Что происходило с Белкой, понять не могла. Не то она нервничала оттого, что должна за купон, не то коллекция не шилась, не то неудачный мужик. В разговоре она сразу переходила на крик, перестала бывать у Анны, и однажды мне показалось, что не хочет, чтобы ей звонили.
Анна сияла, правда, немного сально, загорело, что ей шло, оттого, что причащаюсь и ношу юбки. Хотя всегда их любила. За чаем, который Анна стала пить долго и с выпечкой, по-купечески, разговаривала только об отце Феодоре и догматике. Здесь мне было проще. Читала почти все время, пока не ела и не спала и не была на службе. Так что очень скоро сумма моих знаний стала больше, чем у Анны. Но она царила блаженной статуей, и нечего было возразить на эту счастливую величественность.

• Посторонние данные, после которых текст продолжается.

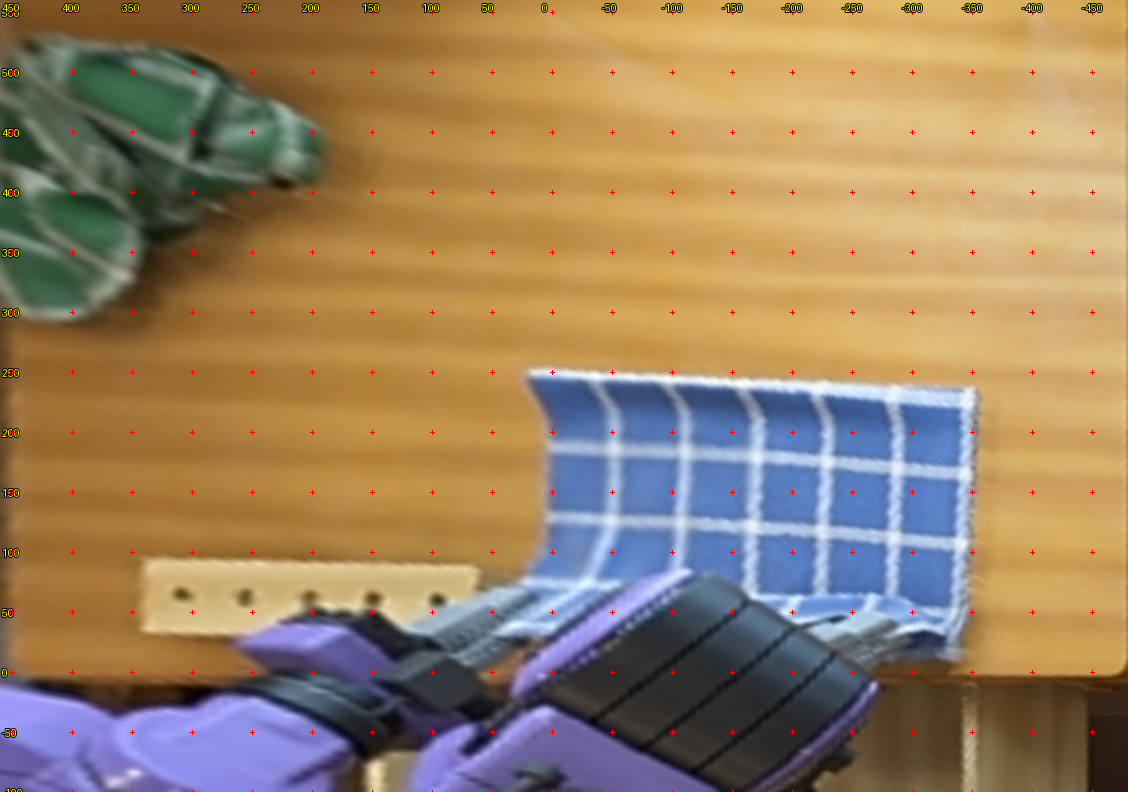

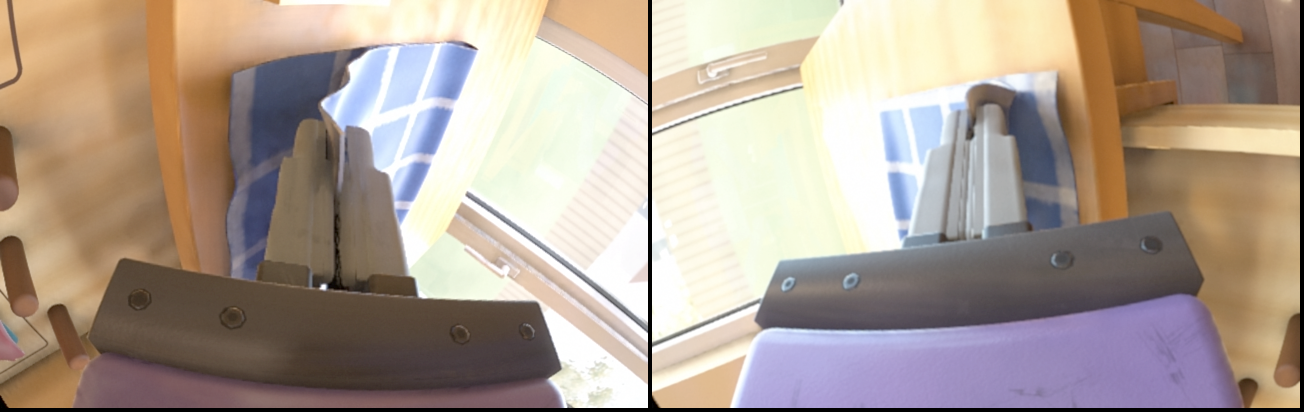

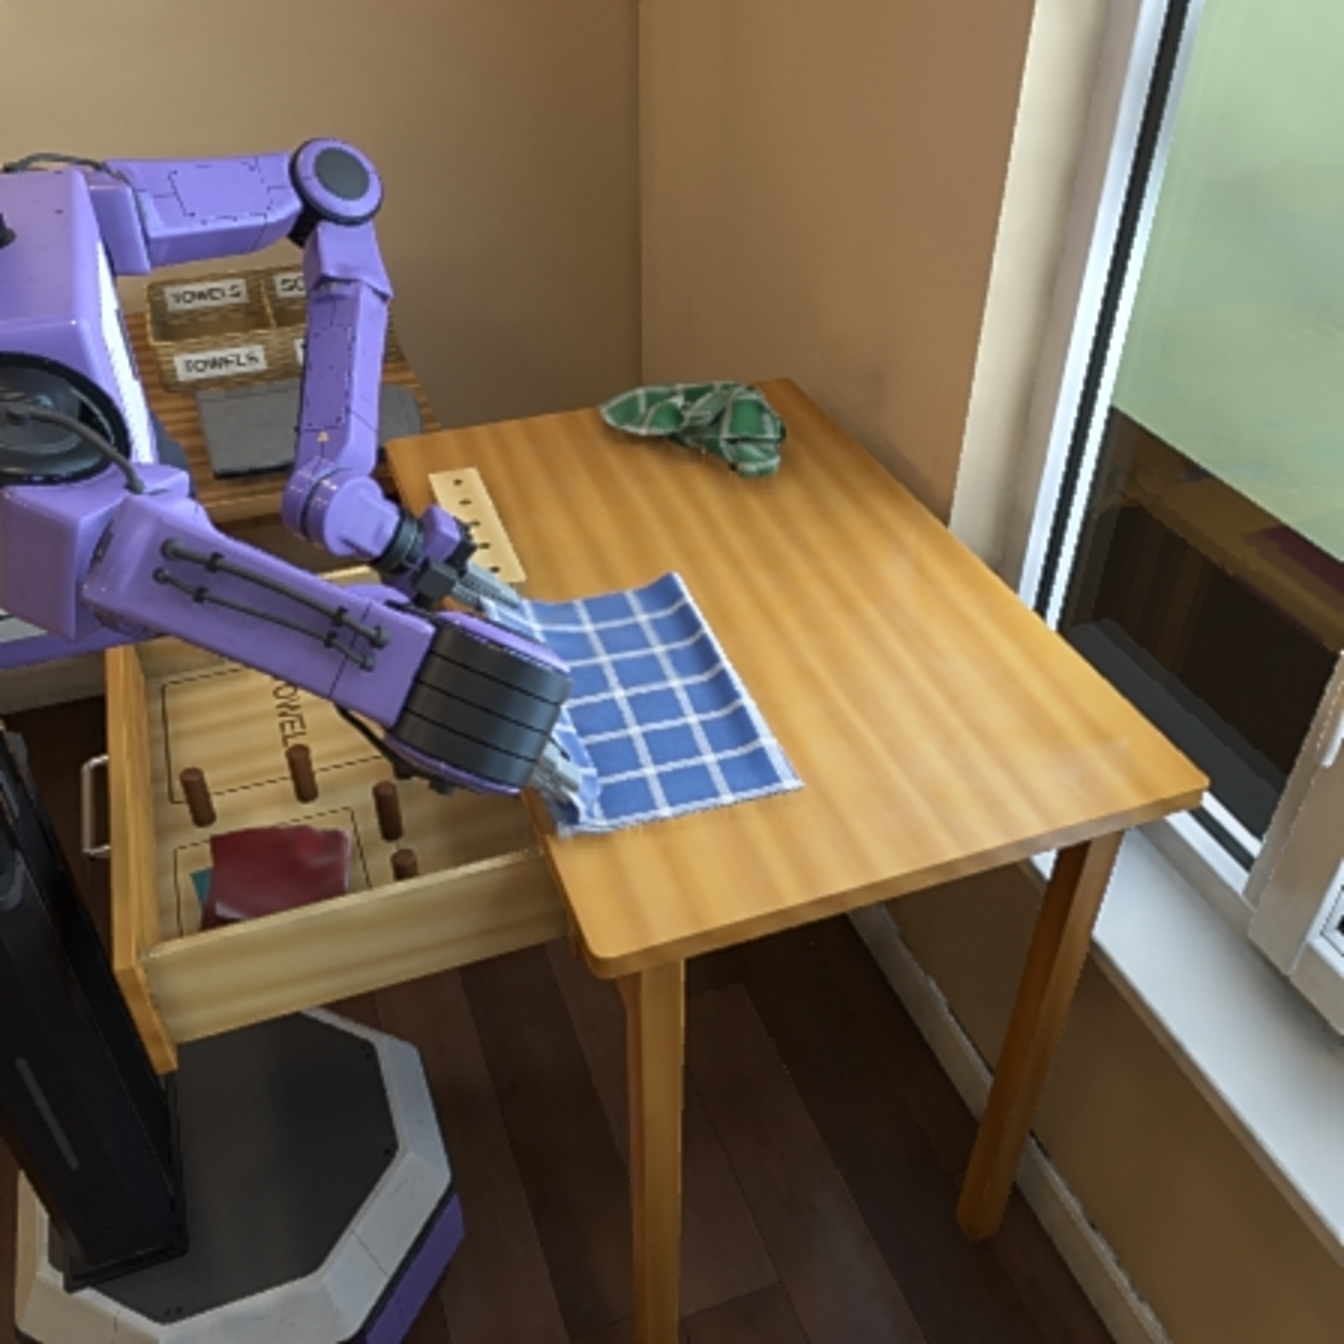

Невропатолог снова сменился. Новая докторша дала направление на ВТЭК, расписала все визиты: хирург, терапевт, окулист, эндокринолог. Записывались в этой поликлинике порой в семь утра, с открытием, плотной очередью, а в девять, порой и в половине девятого, запись заканчивалась. В одно дождливое утро, записавшись к эндокринологу, решила поехать в лавру. В дождь. В искусственной шубе.
Однако, когда вышла из поликлиники, ужасно захотелось спать. Пришла в комнатенку, легла на диван и уснула. Проснулась в три пополудни. Перерыв, конечно, окончился, но на вечернее богослужение вряд ли попаду. Хотя стоит попробовать. Кое-как изобразила чай: квартира общая, во второй половине дня по коридору ходили дети и собаки. То есть одна девочка и одна собака, чего вполне хватало. С чаем съела что-то комнатной температуры – картошку, сваренную в алюминиевой кастрюле с лавровым листом и горошинами перца, положила в пакетик несколько оставшихся клубней, надела шубу и вышла.
Небо висело тяжело, обложенное чрезмерно сырыми тучами. Лило ровно и почти тепло. Под крышей перрона не лило, но уже промокла. В электричке читала и размышляла о том, как читаю. Потому что до слов, которые нравились, еще не доросла, что честно себе и сказала. Подъезжая к Софрину, поняла, что читаю с таким выражением лица, будто мне все должны. Тогда кроме главы из Евангелия и кафизмы читала каждый день все три канона ко святому причащению. И что-нибудь из святых отцов. «Лествицу», например. В Софрине молитвослов отложила и стала молиться про себя. Сразу же ощутила, как выражение лица изменилось: стало более приветливым и, возможно, располагающим. К Посаду, который для меня все равно оставался Загорском, подъехала в прекрасном расположении духа, мокрая и сонная.